Chapter 20.1, Problem 10SSC

Interpretation Introduction

Interpretation:

The condition under which redox reaction can cause an electric current to flow through a wire is to be described.

Concept introduction:

Redox reaction is a reaction in which one substance loses electrons, that is undergoes oxidation whereas another substance gains electrons, that is undergoes reduction. An example of such reaction is as follows:

$\text{Zn}\left(s\right)+{\text{CuSO}}_{\text{4}}\left(aq\right)\to {\text{ZnSO}}_{\text{4}}\left(aq\right)+\text{Cu}\left(s\right)$

$\text{Zn}$ is oxidized to ${\text{Zn}}^{2+}$ and ${\text{Cu}}^{2+}$ ions is reduced to $\text{Cu}$.

These reactions are accompanied by release of some energy called chemical energy which can be transformed to electrical energy by a device known as galvanic cell or electrochemical cell.

Electrochemistry is the study of relation between electrical energy and chemical changes that take place in redox reaction.

Answer to Problem 10SSC

There are two conditions under which redox reaction can cause an electric current to flow through a wire which are as follows:

• The oxidation and reduction reaction must take place in separate containers containing electrolyte, connected by a wire for current to flow.
• Presence of salt bridge between the two electrolytic solutions for completion of circuit by flow of ions between solutions.

Explanation of Solution

A redox reaction can be employed to produce electrical energy or current from chemical energy. An example of such reaction is as follows:

$\text{Zn}\left(s\right)+{\text{CuSO}}_{\text{4}}\left(aq\right)\to {\text{ZnSO}}_{\text{4}}\left(aq\right)+\text{Cu}\left(s\right)$

Above reaction can also be represented as follows:

$\text{Zn}\left(s\right)+{\text{Cu}}^{2+}\left(aq\right)\to {\text{Zn}}^{2+}\left(aq\right)+\text{Cu}\left(s\right)$

This reaction can also be split into two half reactions as follow:

$\text{Zn}\left(s\right)\to {\text{Zn}}^{2+}\left(aq\right)+2{\text{e}}^{-}$ (Oxidation half reaction)

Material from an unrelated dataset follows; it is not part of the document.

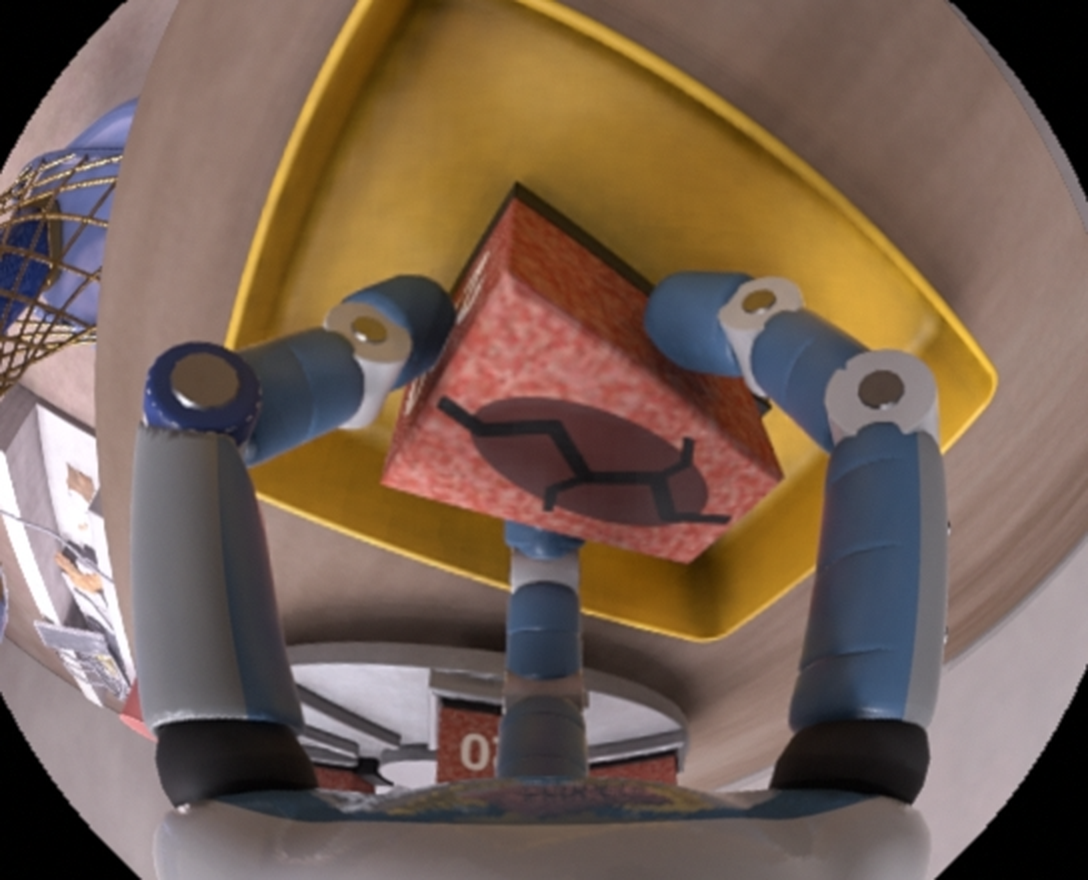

${\text{Cu}}^{2+}\left(aq\right)+2{\text{e}}^{-}\to \text{Cu}\left(s\right)$ (Reduction half reaction)

If oxidation half reaction and reduction half reaction occurs in separate beakers then, For redox reaction to cause current flow it is necessary that electron given out by zinc metal in one beaker to be gained by copper ions in other beaker. For this to happen Zinc metal rod is placed in zinc sulfate solution in one beaker and copper metal rod is placed in copper sulfate solution. Then the two solutions are connected by a wire and a salt bridge.

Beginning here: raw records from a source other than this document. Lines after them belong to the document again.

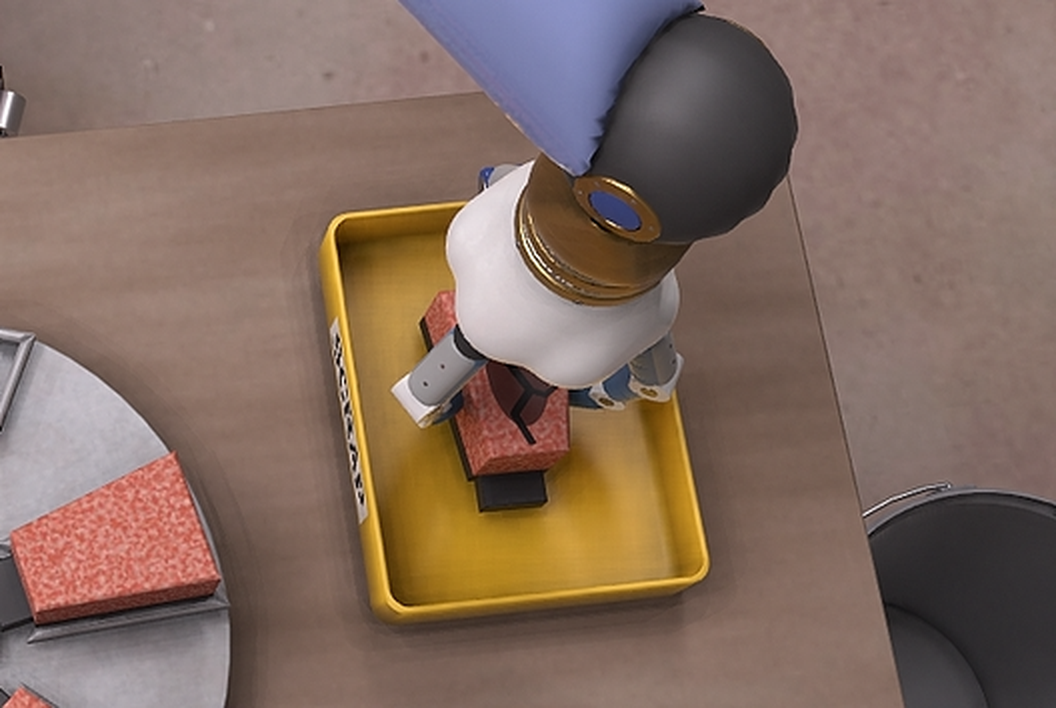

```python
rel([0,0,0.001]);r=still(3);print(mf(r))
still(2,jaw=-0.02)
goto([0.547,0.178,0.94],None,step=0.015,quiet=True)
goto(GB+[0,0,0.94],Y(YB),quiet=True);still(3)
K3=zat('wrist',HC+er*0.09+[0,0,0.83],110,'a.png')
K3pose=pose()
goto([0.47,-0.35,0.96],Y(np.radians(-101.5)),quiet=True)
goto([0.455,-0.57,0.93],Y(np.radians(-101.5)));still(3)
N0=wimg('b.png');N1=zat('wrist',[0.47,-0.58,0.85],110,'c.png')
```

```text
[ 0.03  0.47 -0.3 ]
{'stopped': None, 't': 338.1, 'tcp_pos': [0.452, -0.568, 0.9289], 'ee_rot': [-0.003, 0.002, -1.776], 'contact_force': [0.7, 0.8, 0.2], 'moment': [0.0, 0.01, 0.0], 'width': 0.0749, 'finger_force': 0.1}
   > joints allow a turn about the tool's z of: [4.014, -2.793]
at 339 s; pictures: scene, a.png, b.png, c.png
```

Salt bridge helps in mainly two things:

• To complete the electrical circuit by allowing the ions to flow from one solution to the other without mixing the two solutions.
• To maintain the electrical neutrality of the solutions in the two half cells.

Therefore, there are two conditions under which redox reaction can cause an electric current to flow through a wire which are as follows:

• The oxidation and reduction reaction must take place in separate containers containing electrolyte, connected by a wire for current to flow.
• Presence of salt bridge between the two electrolytic solutions for completion of circuit by flow of ions between solutions.

Conclusion

There are two conditions under which redox reaction can cause an electric current to flow through a wire which are as follows:

• The oxidation and reduction reaction must take place in separate containers containing electrolyte, connected by a wire for current to flow.
• Presence of salt bridge between the two electrolytic solutions for completion of circuit by flow of ions between solutions.